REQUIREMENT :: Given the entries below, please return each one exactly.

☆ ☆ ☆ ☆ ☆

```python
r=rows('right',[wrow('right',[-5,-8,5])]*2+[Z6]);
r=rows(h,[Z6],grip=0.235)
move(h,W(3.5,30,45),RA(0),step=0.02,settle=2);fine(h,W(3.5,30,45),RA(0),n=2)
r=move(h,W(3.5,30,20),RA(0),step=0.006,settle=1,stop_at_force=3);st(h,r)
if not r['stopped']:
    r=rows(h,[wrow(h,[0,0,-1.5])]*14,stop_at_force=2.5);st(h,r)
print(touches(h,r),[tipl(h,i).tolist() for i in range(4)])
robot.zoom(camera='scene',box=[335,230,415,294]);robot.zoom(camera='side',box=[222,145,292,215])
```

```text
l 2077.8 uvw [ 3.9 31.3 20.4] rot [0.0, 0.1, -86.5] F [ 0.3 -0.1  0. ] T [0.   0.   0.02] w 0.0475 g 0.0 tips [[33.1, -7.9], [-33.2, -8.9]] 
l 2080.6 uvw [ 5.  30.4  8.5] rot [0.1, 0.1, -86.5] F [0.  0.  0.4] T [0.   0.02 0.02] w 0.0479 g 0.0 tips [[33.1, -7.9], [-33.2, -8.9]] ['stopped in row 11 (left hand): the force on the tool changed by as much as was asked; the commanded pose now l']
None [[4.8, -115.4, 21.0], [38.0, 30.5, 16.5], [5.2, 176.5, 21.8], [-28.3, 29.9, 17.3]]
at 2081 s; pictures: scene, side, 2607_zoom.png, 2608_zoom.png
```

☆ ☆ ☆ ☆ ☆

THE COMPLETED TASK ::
```python
r=rows('right',[wrow('right',[-5,-8,5])]*2+[Z6]);
r=rows(h,[Z6],grip=0.235)
move(h,W(3.5,30,45),RA(0),step=0.02,settle=2);fine(h,W(3.5,30,45),RA(0),n=2)
r=move(h,W(3.5,30,20),RA(0),step=0.006,settle=1,stop_at_force=3);st(h,r)
if not r['stopped']:
    r=rows(h,[wrow(h,[0,0,-1.5])]*14,stop_at_force=2.5);st(h,r)
print(touches(h,r),[tipl(h,i).tolist() for i in range(4)])
robot.zoom(camera='scene',box=[335,230,415,294]);robot.zoom(camera='side',box=[222,145,292,215])
```

```text
l 2077.8 uvw [ 3.9 31.3 20.4] rot [0.0, 0.1, -86.5] F [ 0.3 -0.1  0. ] T [0.   0.   0.02] w 0.0475 g 0.0 tips [[33.1, -7.9], [-33.2, -8.9]] 
l 2080.6 uvw [ 5.  30.4  8.5] rot [0.1, 0.1, -86.5] F [0.  0.  0.4] T [0.   0.02 0.02] w 0.0479 g 0.0 tips [[33.1, -7.9], [-33.2, -8.9]] ['stopped in row 11 (left hand): the force on the tool changed by as much as was asked; the commanded pose now l']
None [[4.8, -115.4, 21.0], [38.0, 30.5, 16.5], [5.2, 176.5, 21.8], [-28.3, 29.9, 17.3]]
at 2081 s; pictures: scene, side, 2607_zoom.png, 2608_zoom.png
```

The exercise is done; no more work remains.